Beijing E-Town

Agency overview
- Formed: 1994
- Parent department: Beijing Municipal People's Government
- Website: www.beijingetown.com.cn

= Beijing E-Town =

Economic development agency

Beijing E-Town (北京亦庄) is an economic development agency of the Beijing Municipal People's Government that traces its origins to 1994 when the Beijing government chartered an entity to help foster high tech manufacturing in Beijing.

E-Town supports high-tech manufacturing by multiple means. When it was established, E-Town's responsibility was to operate the Beijing Economic-Technological Development Area (BDA) in Daxing district, an industrial park that accounts for much of the manufacturing in Beijing. E-Town would eventually go into investment management as a participant in buyer consortiums that acquired cross-border assets and in financial investments in private equity and venture capital funds.

==Acquisitions==
Through acquisitions as part of a consortium with other buyers, E-Town International has acquired several high tech manufacturing businesses in the semiconductor, aviation, automotive, and telecom sectors.

===Early investments===
One of E-Town's earliest outbound investments was in UTStarcom in 2010. In exchange for newly issued common stock shares in UTStarcom, Beijing E-Town International Investment and Development Co., Ltd., an investment subsidiary of E-Town, invested $25 million in the company.

In 2010, E-Town along with the Tempo Group and Aviation Industry Corporation of China, both Chinese companies, formed a joint venture, Pacific Century Motors, as an investment vehicle for acquiring Nexteer Automotive, an auto parts company producing steering and driveline components, from General Motors for $450 million. During the 2008 financial crisis, Nexteer was on the brink of closure. The acquisition by the Chinese buyer group led to a turnaround with revenue growing from US$2 billion in 2010 to US$2.4 billion in 2013. During that period of time Nexteer has invested $400 million in the US operations of the company.

===Aviation ambitions===
E-Town has sought to enter into the aviation business through outbound acquisitions and floated a plan for aviation manufacturing in Beijing.

It holds 40% of the ownership interest in Superior Aviation Beijing, which in July 2012 proposed a US$1.79 billion purchase of Hawker Beechcraft, a US-based business jet and general aviation manufacturer that entered into bankruptcy reorganization in the same year. However, the deal was not consummated due to concerns that included the prospect of rejection of the deal by US regulators. Hawker Beechcraft blamed the failure on anti-Chinese investment climate in the US led to regulatory uncertainty for approval of the deal. Following collapse of the deal, Superior paid a $50 million "break fee" to the company as had been agreed according to the purchase agreement. The failure to close a deal with E-Town was a blow to the bankrupt company, which would emerge from bankruptcy as the Beechcraft Corporation, a re-branded smaller company after the closure of the jet lines and layoff of workers.

===Semiconductor===
E-Town has been particularly keen to invest in the semiconductor sector since 2015.

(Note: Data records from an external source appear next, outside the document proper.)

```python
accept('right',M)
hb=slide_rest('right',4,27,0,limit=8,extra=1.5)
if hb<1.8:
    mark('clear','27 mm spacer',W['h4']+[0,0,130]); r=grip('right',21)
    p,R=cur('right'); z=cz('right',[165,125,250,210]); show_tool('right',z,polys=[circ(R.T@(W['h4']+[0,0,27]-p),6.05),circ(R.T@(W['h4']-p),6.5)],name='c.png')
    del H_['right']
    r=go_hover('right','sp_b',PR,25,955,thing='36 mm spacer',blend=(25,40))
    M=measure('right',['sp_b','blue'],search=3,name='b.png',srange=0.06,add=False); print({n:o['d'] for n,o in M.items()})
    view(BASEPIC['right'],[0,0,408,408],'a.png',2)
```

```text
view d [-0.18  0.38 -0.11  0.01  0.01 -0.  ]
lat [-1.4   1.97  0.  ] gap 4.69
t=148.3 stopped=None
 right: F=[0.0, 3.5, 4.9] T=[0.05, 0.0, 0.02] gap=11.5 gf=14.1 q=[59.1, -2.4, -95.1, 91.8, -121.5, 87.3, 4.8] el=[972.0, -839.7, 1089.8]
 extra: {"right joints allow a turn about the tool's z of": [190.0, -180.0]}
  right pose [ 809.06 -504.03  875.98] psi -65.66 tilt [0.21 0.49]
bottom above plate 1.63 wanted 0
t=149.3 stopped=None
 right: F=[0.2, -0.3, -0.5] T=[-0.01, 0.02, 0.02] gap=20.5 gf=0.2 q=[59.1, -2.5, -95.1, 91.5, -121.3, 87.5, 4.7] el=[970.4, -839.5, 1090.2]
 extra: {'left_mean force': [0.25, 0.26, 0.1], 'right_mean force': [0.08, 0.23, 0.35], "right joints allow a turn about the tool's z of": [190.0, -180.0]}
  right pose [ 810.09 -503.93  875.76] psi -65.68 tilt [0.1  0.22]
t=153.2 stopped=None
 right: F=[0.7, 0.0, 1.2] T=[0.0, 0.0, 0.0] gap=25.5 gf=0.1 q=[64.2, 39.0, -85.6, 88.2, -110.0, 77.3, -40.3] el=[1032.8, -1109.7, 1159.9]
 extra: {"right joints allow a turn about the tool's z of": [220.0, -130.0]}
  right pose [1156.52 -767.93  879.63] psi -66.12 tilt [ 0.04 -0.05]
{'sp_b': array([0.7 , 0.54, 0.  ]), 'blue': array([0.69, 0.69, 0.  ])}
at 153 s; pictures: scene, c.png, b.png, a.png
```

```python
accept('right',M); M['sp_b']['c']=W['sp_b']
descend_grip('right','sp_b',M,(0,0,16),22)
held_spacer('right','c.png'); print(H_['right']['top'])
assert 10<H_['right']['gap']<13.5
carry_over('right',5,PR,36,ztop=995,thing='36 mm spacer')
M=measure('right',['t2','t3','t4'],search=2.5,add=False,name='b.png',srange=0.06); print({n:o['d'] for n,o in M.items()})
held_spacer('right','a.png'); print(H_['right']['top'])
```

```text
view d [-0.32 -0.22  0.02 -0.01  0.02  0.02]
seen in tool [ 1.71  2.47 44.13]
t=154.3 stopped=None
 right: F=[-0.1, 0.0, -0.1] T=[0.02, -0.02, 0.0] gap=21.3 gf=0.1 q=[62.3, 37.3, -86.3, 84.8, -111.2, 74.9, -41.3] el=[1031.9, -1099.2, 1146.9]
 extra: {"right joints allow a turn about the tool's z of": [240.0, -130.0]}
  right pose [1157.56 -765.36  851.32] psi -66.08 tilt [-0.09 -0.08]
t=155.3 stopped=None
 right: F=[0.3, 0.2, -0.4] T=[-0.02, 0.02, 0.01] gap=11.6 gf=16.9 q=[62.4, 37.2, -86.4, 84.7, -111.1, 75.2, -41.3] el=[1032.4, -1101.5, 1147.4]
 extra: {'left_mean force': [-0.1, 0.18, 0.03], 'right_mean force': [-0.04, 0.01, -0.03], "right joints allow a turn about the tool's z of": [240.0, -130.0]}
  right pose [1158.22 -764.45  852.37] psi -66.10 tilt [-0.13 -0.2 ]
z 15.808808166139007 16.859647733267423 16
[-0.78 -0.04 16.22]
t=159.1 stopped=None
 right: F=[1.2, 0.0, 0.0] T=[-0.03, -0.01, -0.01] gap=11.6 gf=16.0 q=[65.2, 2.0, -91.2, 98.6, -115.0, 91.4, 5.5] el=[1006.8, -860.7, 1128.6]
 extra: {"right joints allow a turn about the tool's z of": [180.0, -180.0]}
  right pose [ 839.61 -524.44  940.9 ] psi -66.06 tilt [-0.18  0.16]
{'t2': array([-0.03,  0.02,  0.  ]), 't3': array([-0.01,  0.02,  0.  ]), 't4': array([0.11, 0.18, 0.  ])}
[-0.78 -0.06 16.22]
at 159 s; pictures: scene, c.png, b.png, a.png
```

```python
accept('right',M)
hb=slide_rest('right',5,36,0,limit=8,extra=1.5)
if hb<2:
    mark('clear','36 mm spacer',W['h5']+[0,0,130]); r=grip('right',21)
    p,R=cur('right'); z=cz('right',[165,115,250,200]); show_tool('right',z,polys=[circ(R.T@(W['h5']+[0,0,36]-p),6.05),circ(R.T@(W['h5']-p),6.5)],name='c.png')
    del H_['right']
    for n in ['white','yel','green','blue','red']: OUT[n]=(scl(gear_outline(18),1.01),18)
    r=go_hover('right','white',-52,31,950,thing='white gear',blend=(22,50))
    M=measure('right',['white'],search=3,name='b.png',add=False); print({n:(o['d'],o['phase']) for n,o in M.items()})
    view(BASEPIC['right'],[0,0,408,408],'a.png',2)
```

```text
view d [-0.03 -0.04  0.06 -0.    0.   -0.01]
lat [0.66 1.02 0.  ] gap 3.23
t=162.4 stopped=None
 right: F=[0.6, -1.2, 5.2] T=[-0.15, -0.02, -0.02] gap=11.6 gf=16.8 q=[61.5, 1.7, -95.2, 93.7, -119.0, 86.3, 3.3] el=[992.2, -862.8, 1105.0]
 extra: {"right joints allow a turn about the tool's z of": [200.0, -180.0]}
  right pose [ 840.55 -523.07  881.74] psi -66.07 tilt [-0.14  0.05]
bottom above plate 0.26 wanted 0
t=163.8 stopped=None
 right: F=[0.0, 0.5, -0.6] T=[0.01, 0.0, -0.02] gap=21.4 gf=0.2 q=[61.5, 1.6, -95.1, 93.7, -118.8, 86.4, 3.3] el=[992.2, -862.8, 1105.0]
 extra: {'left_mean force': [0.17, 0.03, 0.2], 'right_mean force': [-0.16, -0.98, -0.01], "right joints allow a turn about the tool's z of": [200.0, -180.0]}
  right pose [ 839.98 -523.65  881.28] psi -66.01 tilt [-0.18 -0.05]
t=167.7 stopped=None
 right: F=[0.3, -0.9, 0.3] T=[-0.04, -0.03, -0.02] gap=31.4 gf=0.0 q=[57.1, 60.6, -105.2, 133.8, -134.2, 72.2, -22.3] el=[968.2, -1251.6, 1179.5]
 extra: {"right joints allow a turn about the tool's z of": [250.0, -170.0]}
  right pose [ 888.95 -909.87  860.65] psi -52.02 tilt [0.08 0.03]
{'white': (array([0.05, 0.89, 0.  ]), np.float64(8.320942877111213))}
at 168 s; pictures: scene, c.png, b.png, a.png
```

In 2015, it participated as member of a large buyer consortium Uphill Investment in the acquisition of Integrated Silicon Solution Inc., a major producer of NOR flash, for US$731 million. The buyer consortium of Uphill Investment Co. comprised eTown MemTek Ltd, Summitview Capital, Beijing Integrated Circuit Design and Test Fund, and Huaqing Jiye Investment Management Co., Ltd. eTown MemTek Ltd is formed by GigaDevice with E-Town.

As part of the buyer consortium, Beijing E-Town Dragon Semiconductor Industry Investment Center, E-Town International led on the acquisition of Fremont, California-based Mattson Technology, a semiconductor equipment manufacturer, in 2016. In another transaction in 2016, E-Town International as part of another buyer consortium, this time with Chipone Technology, acquired Integrated Memory Logic Limited for $136 million.

==Fund of funds==
E-Town Capital has invested in numerous private equity and investment funds through its fund of funds. In an advertisement in China Daily at the end of 2016, E-Town Capital stated it had "over 240 billion RMB in 50 funds". Notably it has established a cross-border buyout fund with AGIC Capital to buy Gimatic Srl, an Italian manufacturer of mechanical front arm, and Krauss Maffei.